When the DOMA decision came down, I was unexpectedly tearful. Because I realized that all the stuff I take for granted as someone who was able to marry the person I loved — no questions asked — now more people could take that stuff for granted. Legal obstacles of which I didn’t even have to be aware fell down for couples across this country. I think the Supreme Court did the right thing as far as DOMA and Prop 8 (although I am not a constitutional lawyer, so who cares if it was right, as long as they had good legal standing, huh?), and I was proud to be American.

Did you ever have an “aha!” moment about race or sexuality that clarified the issue for you?

8 thoughts on “Thinking Aloud: Out of the Closet

  1. My ‘aha moment’ was when I was working in a dinner theater in the mid-80s. It was the first time I got to know gay men who were way out of the closet and living that way publicly. It was the first time that I, as a hetero male, was in the minority. It broke down a lot of stereotypes (not all of which I had bought into, but stereotypes that many of my straight friends believed). Those guys knew I was straight the minute I walked in the room. They never tried to “recruit” me. They never came on to me, except jokingly once we became good friends. Many of them were in serious, monogamous relationships. One of them, a guy in his 30s, lived in a suburban house with his partner of 10 years. They were just a suburban “married” couple with the exact same moral codes as me. Like you, I realized that these guys had always been gay and would never “turn hetero.” And I wouldn’t want them to do so. It was the first time I witnessed gay men not as an abnormality or as immoral outliers, but as regular people and good friends.

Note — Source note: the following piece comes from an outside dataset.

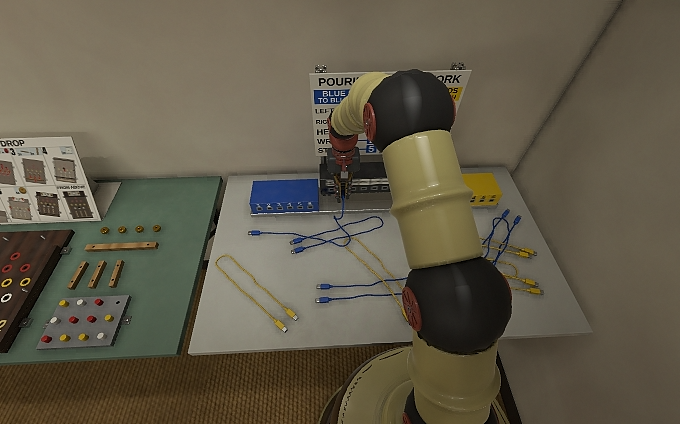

  2. I think a lot of Aha moments come from just meeting normal, run of the mill gay people, and discovering they’re not like what you see televised from a San Francisco Pride parade. (Meaning they’re not all assless chaps wearing Freddy Mercury clones.)

  3. I remember being entirely willing to question everything my isolationist upbringing had told me about reality once I got to college and a modicum of freedom. I could make this a much longer comment just by discussing the ironies of racist ideology in a family whose matriarch had a prominent nose and cheekbones and a surname of Hawks -but adamantly denied any Native blood. At any rate, in grad school there was a very attractive and charming lady in my class who was openly lesbian, at least outside of her family. She thought I was lovely, I thought that she was someone I would date had she been a he, and Freud told us that that we were all polymorphically perverse. When she kissed me, I wanted to feel that excitement. That’s when I realized that although you can choose certain actions, you can’t just will your sexuality to be more fluid. Over the years I have wished I was more fluid because I’ve known more women I could love and live with than men, but it just doesn’t work that way. Freud was wrong, I fear; there’s not as much flexibility in sexuality as he thought.

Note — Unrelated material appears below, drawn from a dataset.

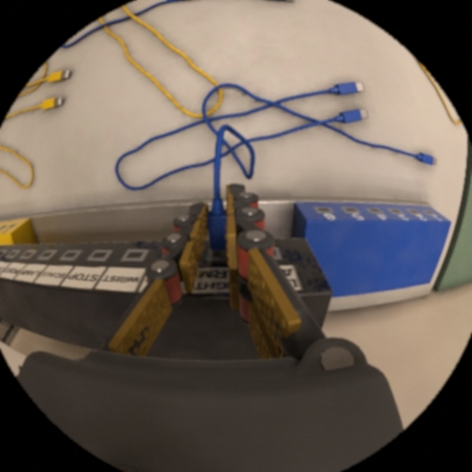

    • I’ve always been fascinated by the idea of flexibility in sexuality too (although I was more interested in the Kinsey survey results). I do think that although sexuality can run along a scale, most of us are weighted very much toward one end or the other. The middle is a minority of a minority almost. And, yes, even though sometimes we want to want something, the truth is we want only one thing for some reason. (Happens even in straight relationships. How often do we talk about chemistry? “He’s a nice guy, but there’s no spark.”)

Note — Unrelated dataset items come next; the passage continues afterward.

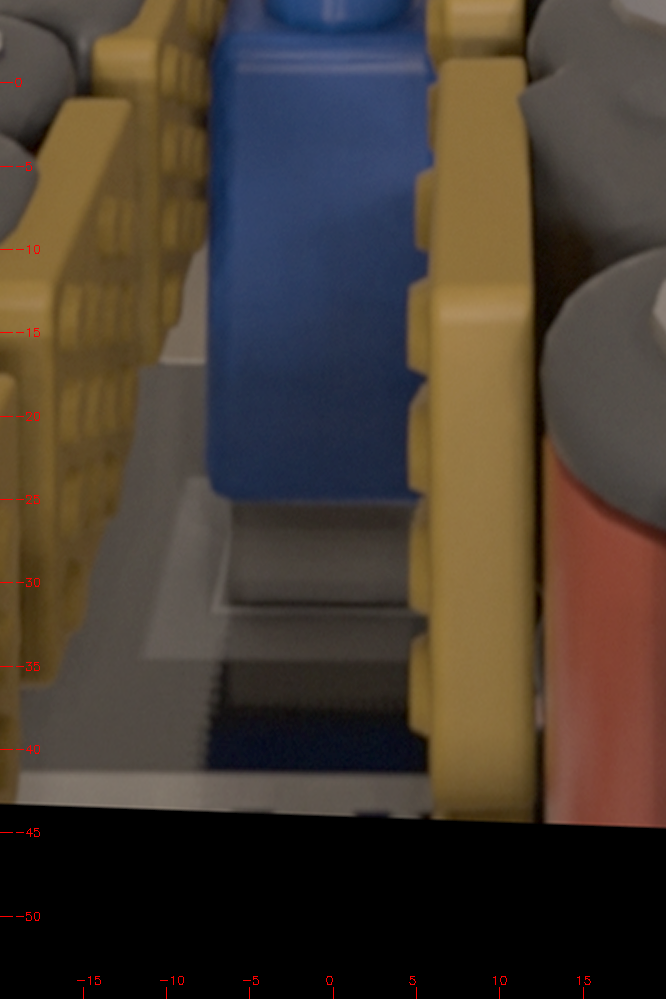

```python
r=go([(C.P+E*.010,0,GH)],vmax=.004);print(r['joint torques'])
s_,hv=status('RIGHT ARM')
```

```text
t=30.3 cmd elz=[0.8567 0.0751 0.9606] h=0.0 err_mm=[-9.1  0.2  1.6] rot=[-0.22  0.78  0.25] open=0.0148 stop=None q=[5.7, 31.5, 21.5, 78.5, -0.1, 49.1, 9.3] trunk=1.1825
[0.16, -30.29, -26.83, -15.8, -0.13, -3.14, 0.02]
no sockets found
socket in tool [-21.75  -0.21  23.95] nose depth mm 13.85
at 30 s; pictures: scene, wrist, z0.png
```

  4. I hesitated at first to stand up. I knew it was the right thing to do however, I didn’t want to rustle feathers. In the end I received an out pouring of support with not one negative response besides the original individual.

    I am glad this happened and I was able to discuss this important issue with you and many others. I also have a friend who came out of the closet and I think he was disappointed I didn’t freak out or change anything. In fact it’s just the opposite really he feels like he can be his true self around me.